Former Meta Platforms COO Sheryl Sandberg has been sanctioned by a Delaware Chancery Court judge for deleting emails linked to the Cambridge Analytica privacy scandal, despite orders to preserve them. Judge Travis Laster determined that Sandberg used a personal email account under a pseudonym to erase messages potentially relevant to a shareholder lawsuit. The sanctions are likely to complicate her defence in the trial set for April, and she has been ordered to cover shareholders’ expenses related to the motion.

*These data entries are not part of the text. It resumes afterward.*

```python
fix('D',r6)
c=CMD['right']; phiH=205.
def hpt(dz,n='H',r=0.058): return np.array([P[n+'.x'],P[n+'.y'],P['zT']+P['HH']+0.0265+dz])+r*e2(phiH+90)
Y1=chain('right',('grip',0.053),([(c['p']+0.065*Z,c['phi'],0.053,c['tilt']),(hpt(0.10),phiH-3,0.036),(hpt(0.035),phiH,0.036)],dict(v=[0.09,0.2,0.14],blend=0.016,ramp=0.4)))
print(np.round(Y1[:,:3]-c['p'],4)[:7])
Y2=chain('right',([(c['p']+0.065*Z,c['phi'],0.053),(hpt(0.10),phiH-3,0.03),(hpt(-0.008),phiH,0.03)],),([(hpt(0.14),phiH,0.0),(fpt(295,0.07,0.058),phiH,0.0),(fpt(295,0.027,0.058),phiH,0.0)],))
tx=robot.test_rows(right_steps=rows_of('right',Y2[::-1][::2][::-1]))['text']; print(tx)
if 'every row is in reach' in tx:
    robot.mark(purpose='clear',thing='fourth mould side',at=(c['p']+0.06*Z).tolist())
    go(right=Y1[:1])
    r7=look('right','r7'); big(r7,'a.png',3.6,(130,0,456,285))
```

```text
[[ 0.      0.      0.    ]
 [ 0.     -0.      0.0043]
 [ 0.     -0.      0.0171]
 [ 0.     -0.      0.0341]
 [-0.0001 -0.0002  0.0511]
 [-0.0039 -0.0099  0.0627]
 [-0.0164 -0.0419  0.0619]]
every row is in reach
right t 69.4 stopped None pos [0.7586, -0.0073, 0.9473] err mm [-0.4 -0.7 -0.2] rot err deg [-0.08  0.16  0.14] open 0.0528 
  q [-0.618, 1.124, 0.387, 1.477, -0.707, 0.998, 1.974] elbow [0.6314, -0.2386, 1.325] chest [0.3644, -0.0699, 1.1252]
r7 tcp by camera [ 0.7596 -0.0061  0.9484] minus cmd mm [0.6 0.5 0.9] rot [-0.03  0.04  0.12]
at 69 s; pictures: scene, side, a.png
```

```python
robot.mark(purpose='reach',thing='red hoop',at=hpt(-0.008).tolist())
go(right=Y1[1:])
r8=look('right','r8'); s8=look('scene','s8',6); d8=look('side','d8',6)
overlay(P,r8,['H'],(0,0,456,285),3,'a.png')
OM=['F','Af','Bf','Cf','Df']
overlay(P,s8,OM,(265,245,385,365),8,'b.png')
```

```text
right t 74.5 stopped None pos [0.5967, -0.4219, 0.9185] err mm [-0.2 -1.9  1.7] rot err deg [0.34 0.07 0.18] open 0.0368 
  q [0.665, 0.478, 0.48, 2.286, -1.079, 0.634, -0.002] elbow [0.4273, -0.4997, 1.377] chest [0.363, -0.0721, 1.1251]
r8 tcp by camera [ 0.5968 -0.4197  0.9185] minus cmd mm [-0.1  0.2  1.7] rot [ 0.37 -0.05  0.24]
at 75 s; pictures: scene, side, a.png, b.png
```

The lawsuit, filed in 2018, accuses Facebook’s leadership of harming investors by violating a 2012 Federal Trade Commission consent order to protect user data. Shareholders also allege the company paid a $5 billion fine in 2019 to shield founder Mark Zuckerberg from personal liability. Zuckerberg is expected to face a second deposition before the non-jury trial begins. Sandberg has argued that her email deletions did not affect critical evidence, claiming that relevant messages were often copied to others.

Judge Laster criticised the deletions, stating they likely erased the most sensitive communications. The court also considered similar allegations against Jeffrey Zients, a former Meta board member, but deemed his deleted emails less significant as he joined after the Cambridge Analytica scandal emerged. The case has been described by Laster as involving “wrongdoing on a truly colossal scale,” with significant implications for accountability in corporate governance.

Meta faces new scrutiny over EU law compliance

Meta Platforms, the parent company of Facebook and Instagram, is once again under fire by the European Consumer Organisation (BEUC) over its ad-free subscription service. Introduced in 2023, the fee-based option offered European users the ability to opt out of personalised ads, with a subsequent price cut of 40% implemented later that year. However, BEUC claims these changes are merely superficial and fail to address deeper concerns about fairness and compliance with EU consumer and privacy laws.

BEUC’s Director General, Agustin Reyna, criticised Meta for not providing users with a fair choice, alleging that the company still pressures users into accepting its behavioural advertising system. Reyna called on consumer protection authorities and the European Commission to investigate Meta’s practices urgently, emphasising the need for decisive action to safeguard users’ rights. The consumer group also accused Meta of misleading practices, unclear terms, and failing to minimise data collection while restricting services for users who decline data processing.

In response, a Meta spokesperson defended the company’s approach, arguing that its November 2023 updates go beyond EU regulatory requirements. Despite these assurances, EU antitrust regulators have raised concerns, accusing Meta of breaching the Digital Markets Act. They claim the ad-free service forces users into a binary choice, sparking broader concerns about how the tech giant balances profit with consumer protection.

As pressure mounts, Meta faces growing scrutiny over its compliance with EU laws, with regulators weighing potential measures to address BEUC’s allegations and ensure fair treatment for European users.